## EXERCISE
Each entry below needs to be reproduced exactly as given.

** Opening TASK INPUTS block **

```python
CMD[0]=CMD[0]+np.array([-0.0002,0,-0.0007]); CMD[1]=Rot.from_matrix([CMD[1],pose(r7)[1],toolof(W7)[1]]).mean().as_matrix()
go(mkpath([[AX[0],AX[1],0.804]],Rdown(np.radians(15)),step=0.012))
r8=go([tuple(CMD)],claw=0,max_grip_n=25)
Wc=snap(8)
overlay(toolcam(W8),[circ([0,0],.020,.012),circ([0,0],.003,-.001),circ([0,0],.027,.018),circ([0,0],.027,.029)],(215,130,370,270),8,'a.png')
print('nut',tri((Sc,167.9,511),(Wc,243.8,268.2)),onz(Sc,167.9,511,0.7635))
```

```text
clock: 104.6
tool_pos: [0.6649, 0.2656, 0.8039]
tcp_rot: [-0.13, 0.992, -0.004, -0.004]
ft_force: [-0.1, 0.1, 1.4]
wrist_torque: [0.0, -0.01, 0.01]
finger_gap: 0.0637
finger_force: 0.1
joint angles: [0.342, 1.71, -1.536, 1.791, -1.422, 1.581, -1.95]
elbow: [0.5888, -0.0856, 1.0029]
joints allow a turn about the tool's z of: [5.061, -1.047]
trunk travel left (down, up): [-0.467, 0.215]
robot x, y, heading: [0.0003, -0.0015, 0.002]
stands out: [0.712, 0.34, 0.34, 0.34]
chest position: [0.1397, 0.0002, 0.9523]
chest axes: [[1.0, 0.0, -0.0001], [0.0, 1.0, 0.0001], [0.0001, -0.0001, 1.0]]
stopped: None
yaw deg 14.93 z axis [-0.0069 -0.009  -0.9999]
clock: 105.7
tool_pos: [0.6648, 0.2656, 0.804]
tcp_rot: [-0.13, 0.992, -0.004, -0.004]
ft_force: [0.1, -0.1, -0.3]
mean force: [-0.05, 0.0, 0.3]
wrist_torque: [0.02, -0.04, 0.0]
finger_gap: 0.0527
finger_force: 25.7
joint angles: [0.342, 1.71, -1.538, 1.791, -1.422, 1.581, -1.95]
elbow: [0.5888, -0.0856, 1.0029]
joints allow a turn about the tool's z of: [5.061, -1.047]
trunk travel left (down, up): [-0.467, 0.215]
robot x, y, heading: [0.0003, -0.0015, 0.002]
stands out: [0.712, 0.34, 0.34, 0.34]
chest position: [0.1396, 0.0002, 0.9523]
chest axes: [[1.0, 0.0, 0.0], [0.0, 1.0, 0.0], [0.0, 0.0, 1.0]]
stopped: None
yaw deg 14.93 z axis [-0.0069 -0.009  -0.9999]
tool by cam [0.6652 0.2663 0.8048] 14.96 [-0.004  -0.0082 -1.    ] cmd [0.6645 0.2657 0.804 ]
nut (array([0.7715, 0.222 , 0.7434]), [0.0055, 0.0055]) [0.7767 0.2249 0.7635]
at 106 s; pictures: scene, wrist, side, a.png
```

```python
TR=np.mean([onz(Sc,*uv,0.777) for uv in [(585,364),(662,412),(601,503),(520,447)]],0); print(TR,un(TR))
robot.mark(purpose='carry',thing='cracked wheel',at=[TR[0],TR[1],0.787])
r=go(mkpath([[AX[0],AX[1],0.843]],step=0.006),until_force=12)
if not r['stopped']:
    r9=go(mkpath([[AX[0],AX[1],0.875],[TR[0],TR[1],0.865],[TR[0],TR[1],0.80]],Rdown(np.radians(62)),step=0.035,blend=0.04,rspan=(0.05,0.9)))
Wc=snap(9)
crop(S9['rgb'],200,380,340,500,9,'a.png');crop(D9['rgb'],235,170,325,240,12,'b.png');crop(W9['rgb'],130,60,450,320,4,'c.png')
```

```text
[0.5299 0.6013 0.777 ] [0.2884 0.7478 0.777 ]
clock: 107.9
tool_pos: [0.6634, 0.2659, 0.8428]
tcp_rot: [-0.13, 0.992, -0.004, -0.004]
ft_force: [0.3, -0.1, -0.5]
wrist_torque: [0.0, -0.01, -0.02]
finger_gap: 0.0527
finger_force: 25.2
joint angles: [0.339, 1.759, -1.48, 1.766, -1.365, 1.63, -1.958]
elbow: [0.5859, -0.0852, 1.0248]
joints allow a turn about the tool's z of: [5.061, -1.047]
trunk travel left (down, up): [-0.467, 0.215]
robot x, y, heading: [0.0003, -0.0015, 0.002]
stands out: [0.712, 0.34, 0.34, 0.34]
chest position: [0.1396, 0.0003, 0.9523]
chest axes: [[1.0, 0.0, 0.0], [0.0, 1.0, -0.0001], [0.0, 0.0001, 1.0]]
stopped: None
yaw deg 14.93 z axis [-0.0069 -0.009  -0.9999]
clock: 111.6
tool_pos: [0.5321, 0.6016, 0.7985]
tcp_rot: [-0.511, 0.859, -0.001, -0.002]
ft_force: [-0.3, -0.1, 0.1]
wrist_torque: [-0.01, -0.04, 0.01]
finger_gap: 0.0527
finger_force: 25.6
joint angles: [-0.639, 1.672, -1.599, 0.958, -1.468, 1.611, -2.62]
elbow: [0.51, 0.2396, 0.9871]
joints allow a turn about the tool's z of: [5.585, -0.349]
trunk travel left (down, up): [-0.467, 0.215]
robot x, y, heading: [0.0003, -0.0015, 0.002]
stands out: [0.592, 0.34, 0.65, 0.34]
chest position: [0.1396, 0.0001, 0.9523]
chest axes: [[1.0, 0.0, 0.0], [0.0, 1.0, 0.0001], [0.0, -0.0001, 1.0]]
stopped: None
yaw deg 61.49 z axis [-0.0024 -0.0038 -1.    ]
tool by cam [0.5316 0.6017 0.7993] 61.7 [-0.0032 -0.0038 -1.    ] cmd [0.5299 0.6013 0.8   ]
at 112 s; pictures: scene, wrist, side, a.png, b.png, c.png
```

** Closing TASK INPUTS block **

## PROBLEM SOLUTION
```python
CMD[0]=CMD[0]+np.array([-0.0002,0,-0.0007]); CMD[1]=Rot.from_matrix([CMD[1],pose(r7)[1],toolof(W7)[1]]).mean().as_matrix()
go(mkpath([[AX[0],AX[1],0.804]],Rdown(np.radians(15)),step=0.012))
r8=go([tuple(CMD)],claw=0,max_grip_n=25)
Wc=snap(8)
overlay(toolcam(W8),[circ([0,0],.020,.012),circ([0,0],.003,-.001),circ([0,0],.027,.018),circ([0,0],.027,.029)],(215,130,370,270),8,'a.png')
print('nut',tri((Sc,167.9,511),(Wc,243.8,268.2)),onz(Sc,167.9,511,0.7635))
```

```text
clock: 104.6
tool_pos: [0.6649, 0.2656, 0.8039]
tcp_rot: [-0.13, 0.992, -0.004, -0.004]
ft_force: [-0.1, 0.1, 1.4]
wrist_torque: [0.0, -0.01, 0.01]
finger_gap: 0.0637
finger_force: 0.1
joint angles: [0.342, 1.71, -1.536, 1.791, -1.422, 1.581, -1.95]
elbow: [0.5888, -0.0856, 1.0029]
joints allow a turn about the tool's z of: [5.061, -1.047]
trunk travel left (down, up): [-0.467, 0.215]
robot x, y, heading: [0.0003, -0.0015, 0.002]
stands out: [0.712, 0.34, 0.34, 0.34]
chest position: [0.1397, 0.0002, 0.9523]
chest axes: [[1.0, 0.0, -0.0001], [0.0, 1.0, 0.0001], [0.0001, -0.0001, 1.0]]
stopped: None
yaw deg 14.93 z axis [-0.0069 -0.009  -0.9999]
clock: 105.7
tool_pos: [0.6648, 0.2656, 0.804]
tcp_rot: [-0.13, 0.992, -0.004, -0.004]
ft_force: [0.1, -0.1, -0.3]
mean force: [-0.05, 0.0, 0.3]
wrist_torque: [0.02, -0.04, 0.0]
finger_gap: 0.0527
finger_force: 25.7
joint angles: [0.342, 1.71, -1.538, 1.791, -1.422, 1.581, -1.95]
elbow: [0.5888, -0.0856, 1.0029]
joints allow a turn about the tool's z of: [5.061, -1.047]
trunk travel left (down, up): [-0.467, 0.215]
robot x, y, heading: [0.0003, -0.0015, 0.002]
stands out: [0.712, 0.34, 0.34, 0.34]
chest position: [0.1396, 0.0002, 0.9523]
chest axes: [[1.0, 0.0, 0.0], [0.0, 1.0, 0.0], [0.0, 0.0, 1.0]]
stopped: None
yaw deg 14.93 z axis [-0.0069 -0.009  -0.9999]
tool by cam [0.6652 0.2663 0.8048] 14.96 [-0.004  -0.0082 -1.    ] cmd [0.6645 0.2657 0.804 ]
nut (array([0.7715, 0.222 , 0.7434]), [0.0055, 0.0055]) [0.7767 0.2249 0.7635]
at 106 s; pictures: scene, wrist, side, a.png
```

```python
TR=np.mean([onz(Sc,*uv,0.777) for uv in [(585,364),(662,412),(601,503),(520,447)]],0); print(TR,un(TR))
robot.mark(purpose='carry',thing='cracked wheel',at=[TR[0],TR[1],0.787])
r=go(mkpath([[AX[0],AX[1],0.843]],step=0.006),until_force=12)
if not r['stopped']:
    r9=go(mkpath([[AX[0],AX[1],0.875],[TR[0],TR[1],0.865],[TR[0],TR[1],0.80]],Rdown(np.radians(62)),step=0.035,blend=0.04,rspan=(0.05,0.9)))
Wc=snap(9)
crop(S9['rgb'],200,380,340,500,9,'a.png');crop(D9['rgb'],235,170,325,240,12,'b.png');crop(W9['rgb'],130,60,450,320,4,'c.png')
```

```text
[0.5299 0.6013 0.777 ] [0.2884 0.7478 0.777 ]
clock: 107.9
tool_pos: [0.6634, 0.2659, 0.8428]
tcp_rot: [-0.13, 0.992, -0.004, -0.004]
ft_force: [0.3, -0.1, -0.5]
wrist_torque: [0.0, -0.01, -0.02]
finger_gap: 0.0527
finger_force: 25.2
joint angles: [0.339, 1.759, -1.48, 1.766, -1.365, 1.63, -1.958]
elbow: [0.5859, -0.0852, 1.0248]
joints allow a turn about the tool's z of: [5.061, -1.047]
trunk travel left (down, up): [-0.467, 0.215]
robot x, y, heading: [0.0003, -0.0015, 0.002]
stands out: [0.712, 0.34, 0.34, 0.34]
chest position: [0.1396, 0.0003, 0.9523]
chest axes: [[1.0, 0.0, 0.0], [0.0, 1.0, -0.0001], [0.0, 0.0001, 1.0]]
stopped: None
yaw deg 14.93 z axis [-0.0069 -0.009  -0.9999]
clock: 111.6
tool_pos: [0.5321, 0.6016, 0.7985]
tcp_rot: [-0.511, 0.859, -0.001, -0.002]
ft_force: [-0.3, -0.1, 0.1]
wrist_torque: [-0.01, -0.04, 0.01]
finger_gap: 0.0527
finger_force: 25.6
joint angles: [-0.639, 1.672, -1.599, 0.958, -1.468, 1.611, -2.62]
elbow: [0.51, 0.2396, 0.9871]
joints allow a turn about the tool's z of: [5.585, -0.349]
trunk travel left (down, up): [-0.467, 0.215]
robot x, y, heading: [0.0003, -0.0015, 0.002]
stands out: [0.592, 0.34, 0.65, 0.34]
chest position: [0.1396, 0.0001, 0.9523]
chest axes: [[1.0, 0.0, 0.0], [0.0, 1.0, 0.0001], [0.0, -0.0001, 1.0]]
stopped: None
yaw deg 61.49 z axis [-0.0024 -0.0038 -1.    ]
tool by cam [0.5316 0.6017 0.7993] 61.7 [-0.0032 -0.0038 -1.    ] cmd [0.5299 0.6013 0.8   ]
at 112 s; pictures: scene, wrist, side, a.png, b.png, c.png
```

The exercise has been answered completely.